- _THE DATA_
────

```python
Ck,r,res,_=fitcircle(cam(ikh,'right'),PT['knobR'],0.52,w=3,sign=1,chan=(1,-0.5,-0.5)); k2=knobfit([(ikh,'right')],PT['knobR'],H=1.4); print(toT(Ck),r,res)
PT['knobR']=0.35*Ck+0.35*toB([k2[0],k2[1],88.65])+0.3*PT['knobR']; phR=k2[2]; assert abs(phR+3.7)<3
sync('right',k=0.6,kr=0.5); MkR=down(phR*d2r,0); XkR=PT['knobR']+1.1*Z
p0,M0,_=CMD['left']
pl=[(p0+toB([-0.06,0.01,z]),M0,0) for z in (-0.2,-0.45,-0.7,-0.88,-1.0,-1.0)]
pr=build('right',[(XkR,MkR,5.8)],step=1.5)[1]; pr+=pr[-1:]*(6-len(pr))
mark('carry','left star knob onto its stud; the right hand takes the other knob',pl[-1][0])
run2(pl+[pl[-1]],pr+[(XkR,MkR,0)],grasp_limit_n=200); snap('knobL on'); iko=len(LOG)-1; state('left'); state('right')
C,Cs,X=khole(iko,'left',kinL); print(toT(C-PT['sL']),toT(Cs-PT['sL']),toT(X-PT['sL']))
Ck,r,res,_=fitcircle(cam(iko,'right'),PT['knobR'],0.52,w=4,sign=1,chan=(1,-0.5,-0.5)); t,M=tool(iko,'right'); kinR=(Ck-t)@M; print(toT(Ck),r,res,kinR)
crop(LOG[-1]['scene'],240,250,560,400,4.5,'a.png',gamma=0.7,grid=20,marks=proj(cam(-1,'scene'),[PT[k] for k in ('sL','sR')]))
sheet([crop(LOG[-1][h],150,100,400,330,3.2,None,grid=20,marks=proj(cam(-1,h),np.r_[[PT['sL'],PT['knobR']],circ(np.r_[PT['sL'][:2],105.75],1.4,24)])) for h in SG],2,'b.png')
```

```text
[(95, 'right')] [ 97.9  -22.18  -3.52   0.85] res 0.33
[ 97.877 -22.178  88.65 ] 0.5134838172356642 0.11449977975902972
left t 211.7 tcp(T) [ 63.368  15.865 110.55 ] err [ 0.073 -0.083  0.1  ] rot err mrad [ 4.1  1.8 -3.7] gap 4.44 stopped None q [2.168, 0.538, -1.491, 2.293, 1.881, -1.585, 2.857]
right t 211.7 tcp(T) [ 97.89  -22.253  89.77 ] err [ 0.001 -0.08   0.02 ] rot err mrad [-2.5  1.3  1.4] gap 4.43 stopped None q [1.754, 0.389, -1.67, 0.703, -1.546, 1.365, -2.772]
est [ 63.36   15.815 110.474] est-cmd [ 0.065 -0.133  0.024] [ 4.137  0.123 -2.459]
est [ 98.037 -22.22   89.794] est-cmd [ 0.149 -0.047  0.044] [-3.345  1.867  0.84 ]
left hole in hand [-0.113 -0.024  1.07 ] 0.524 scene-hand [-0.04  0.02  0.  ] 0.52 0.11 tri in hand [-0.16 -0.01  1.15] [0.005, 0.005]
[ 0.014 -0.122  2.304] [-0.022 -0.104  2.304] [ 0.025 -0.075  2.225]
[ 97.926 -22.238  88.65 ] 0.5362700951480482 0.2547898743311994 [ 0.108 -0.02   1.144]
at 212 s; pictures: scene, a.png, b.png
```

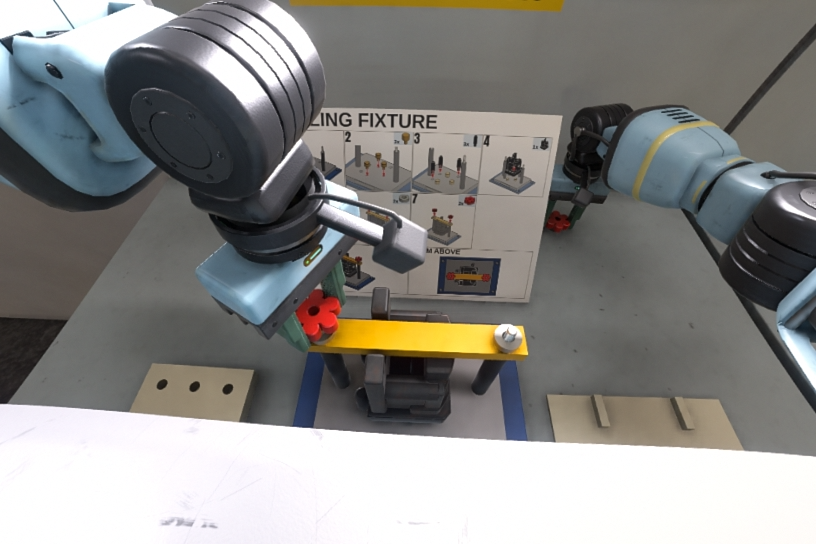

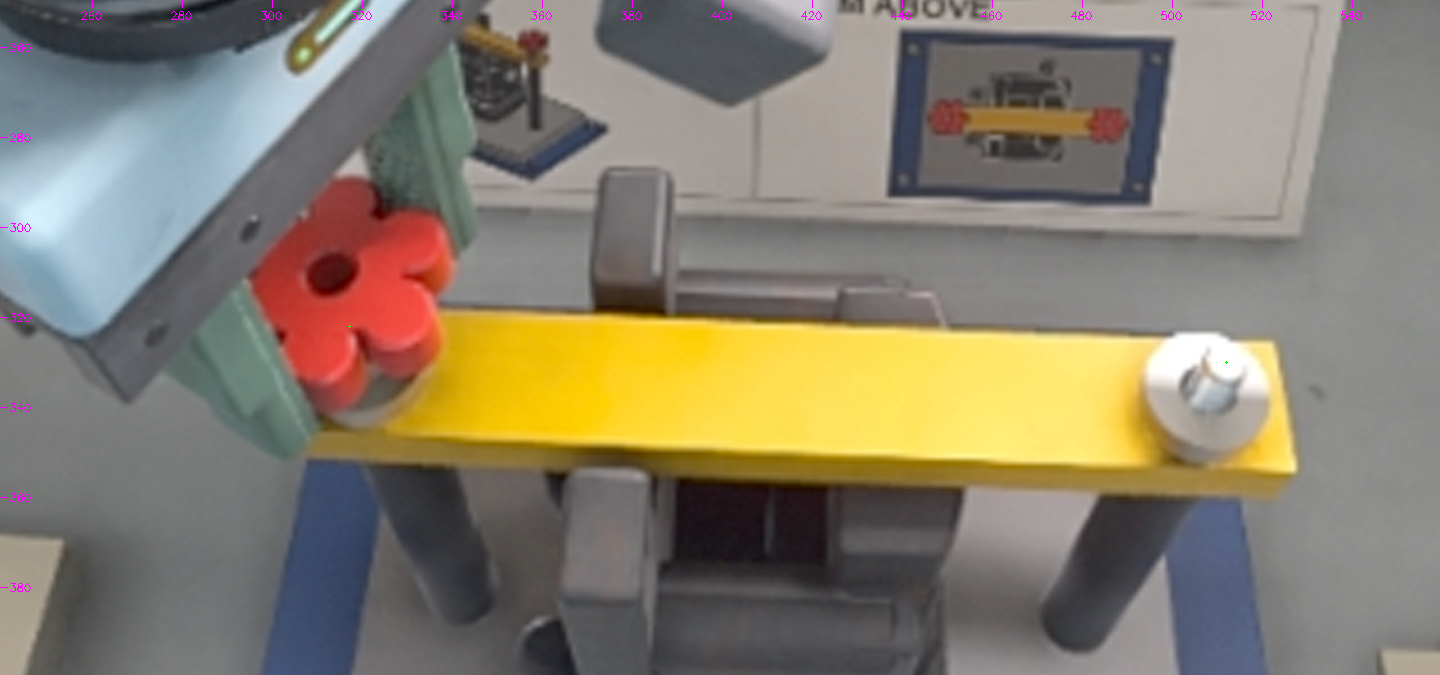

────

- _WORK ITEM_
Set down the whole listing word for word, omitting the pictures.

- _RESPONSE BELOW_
```python
Ck,r,res,_=fitcircle(cam(ikh,'right'),PT['knobR'],0.52,w=3,sign=1,chan=(1,-0.5,-0.5)); k2=knobfit([(ikh,'right')],PT['knobR'],H=1.4); print(toT(Ck),r,res)
PT['knobR']=0.35*Ck+0.35*toB([k2[0],k2[1],88.65])+0.3*PT['knobR']; phR=k2[2]; assert abs(phR+3.7)<3
sync('right',k=0.6,kr=0.5); MkR=down(phR*d2r,0); XkR=PT['knobR']+1.1*Z
p0,M0,_=CMD['left']
pl=[(p0+toB([-0.06,0.01,z]),M0,0) for z in (-0.2,-0.45,-0.7,-0.88,-1.0,-1.0)]
pr=build('right',[(XkR,MkR,5.8)],step=1.5)[1]; pr+=pr[-1:]*(6-len(pr))
mark('carry','left star knob onto its stud; the right hand takes the other knob',pl[-1][0])
run2(pl+[pl[-1]],pr+[(XkR,MkR,0)],grasp_limit_n=200); snap('knobL on'); iko=len(LOG)-1; state('left'); state('right')
C,Cs,X=khole(iko,'left',kinL); print(toT(C-PT['sL']),toT(Cs-PT['sL']),toT(X-PT['sL']))
Ck,r,res,_=fitcircle(cam(iko,'right'),PT['knobR'],0.52,w=4,sign=1,chan=(1,-0.5,-0.5)); t,M=tool(iko,'right'); kinR=(Ck-t)@M; print(toT(Ck),r,res,kinR)
crop(LOG[-1]['scene'],240,250,560,400,4.5,'a.png',gamma=0.7,grid=20,marks=proj(cam(-1,'scene'),[PT[k] for k in ('sL','sR')]))
sheet([crop(LOG[-1][h],150,100,400,330,3.2,None,grid=20,marks=proj(cam(-1,h),np.r_[[PT['sL'],PT['knobR']],circ(np.r_[PT['sL'][:2],105.75],1.4,24)])) for h in SG],2,'b.png')
```

```text
[(95, 'right')] [ 97.9  -22.18  -3.52   0.85] res 0.33
[ 97.877 -22.178  88.65 ] 0.5134838172356642 0.11449977975902972
left t 211.7 tcp(T) [ 63.368  15.865 110.55 ] err [ 0.073 -0.083  0.1  ] rot err mrad [ 4.1  1.8 -3.7] gap 4.44 stopped None q [2.168, 0.538, -1.491, 2.293, 1.881, -1.585, 2.857]
right t 211.7 tcp(T) [ 97.89  -22.253  89.77 ] err [ 0.001 -0.08   0.02 ] rot err mrad [-2.5  1.3  1.4] gap 4.43 stopped None q [1.754, 0.389, -1.67, 0.703, -1.546, 1.365, -2.772]
est [ 63.36   15.815 110.474] est-cmd [ 0.065 -0.133  0.024] [ 4.137  0.123 -2.459]
est [ 98.037 -22.22   89.794] est-cmd [ 0.149 -0.047  0.044] [-3.345  1.867  0.84 ]
left hole in hand [-0.113 -0.024  1.07 ] 0.524 scene-hand [-0.04  0.02  0.  ] 0.52 0.11 tri in hand [-0.16 -0.01  1.15] [0.005, 0.005]
[ 0.014 -0.122  2.304] [-0.022 -0.104  2.304] [ 0.025 -0.075  2.225]
[ 97.926 -22.238  88.65 ] 0.5362700951480482 0.2547898743311994 [ 0.108 -0.02   1.144]
at 212 s; pictures: scene, a.png, b.png
```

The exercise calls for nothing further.